This is going to be a shorty; and to be quite frank I’m writing this to stay consistent. Today was a good day, I got some great sales. I came home after work to wash up to head out contacting with Danny (my mentor). We first head to Winners to meet some people there to warm up for 5 or so minutes. I ended up talking to a girl I knew from before high school for about 15 minutes. Then moved on the Best Buy where I approached a brown girl- who I found fairly cute- that ran off to her boyfriend once lines were exchanged… figures. We stopped off at Chapters next and I met a cute Asian girl who worked there, caught her number. And before leaving I got a reconnection with an old prospect in there as well.
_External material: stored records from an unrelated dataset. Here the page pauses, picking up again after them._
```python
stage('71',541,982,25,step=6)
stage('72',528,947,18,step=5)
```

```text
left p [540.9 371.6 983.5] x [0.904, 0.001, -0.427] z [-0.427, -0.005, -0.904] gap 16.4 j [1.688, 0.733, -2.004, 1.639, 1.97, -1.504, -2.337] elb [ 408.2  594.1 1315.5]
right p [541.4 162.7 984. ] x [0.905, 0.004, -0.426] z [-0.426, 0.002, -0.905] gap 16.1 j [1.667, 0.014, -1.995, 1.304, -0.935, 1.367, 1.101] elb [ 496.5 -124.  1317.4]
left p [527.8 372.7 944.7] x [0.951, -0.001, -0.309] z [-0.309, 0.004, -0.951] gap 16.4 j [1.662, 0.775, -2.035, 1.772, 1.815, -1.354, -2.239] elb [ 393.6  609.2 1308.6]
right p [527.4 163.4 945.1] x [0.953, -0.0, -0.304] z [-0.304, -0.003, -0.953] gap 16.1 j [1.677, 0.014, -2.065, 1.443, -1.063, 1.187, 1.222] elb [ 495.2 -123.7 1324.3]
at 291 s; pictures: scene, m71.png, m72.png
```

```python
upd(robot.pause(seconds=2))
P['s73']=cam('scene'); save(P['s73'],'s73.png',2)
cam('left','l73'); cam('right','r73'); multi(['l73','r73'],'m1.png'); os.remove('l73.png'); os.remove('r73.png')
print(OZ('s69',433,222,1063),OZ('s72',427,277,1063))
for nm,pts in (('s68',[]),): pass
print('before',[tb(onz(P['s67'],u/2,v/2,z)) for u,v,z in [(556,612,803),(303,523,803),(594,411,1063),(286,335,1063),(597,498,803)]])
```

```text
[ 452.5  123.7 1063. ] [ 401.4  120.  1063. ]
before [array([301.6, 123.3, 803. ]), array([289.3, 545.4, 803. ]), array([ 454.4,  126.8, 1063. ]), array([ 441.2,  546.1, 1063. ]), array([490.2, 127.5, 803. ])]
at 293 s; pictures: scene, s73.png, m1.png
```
All was good, then something that I have had stir in my heart for a while, going out to British Columbia, came up and we started talking about stuff. Things just got real, like ‘what do I really want?’ like such a basic and cheesy question, but it felt so real. Like I’ve been doing Amway for quite some time, love and I’m still growing in it, but it’s not my main pull right now. I have the opportunity to go to Whistler and I want to take a shot at it. It’s burning inside me so bad now that I would consider just going and figuring things out along the way. I feel like there is a piece of me out there that I need to capture. It’s hidden away in the mountains and deep in the forest. I can’t explain it. The more I type and the more I think, the more mysterious and clear it becomes. This is strange for me because everyone expects me to continue on my path I’m on, “you’re going to be very successful Alex” and “Keep working at it and you’ll get to your goals.” Let me make something clear, I am working at it and I am going to be successful, just on My time with God. But here’s the thing, I feel pull to wonder, so stupid but to just wonder. You can wonder in a direction yet it doesn’t mean you’re lost; your just finding your way. I don’t want goals right now, I don’t want expectations right now. I want to lost myself, that’s where I feel I will find myself. Will I waste my time? Only time will tell. You only live once, and I want my life to be a meaningful one, just not yet. I just want to feel Alive.
I know I said this was going to be a shorty but I realize I had more to say than I thought. I’m going to apply to go out west and I’m going to have a plan B, one that makes me certain that I will go out there. It’s just going to be guts and heart to follow through once I plan everything out; that’s the scary part.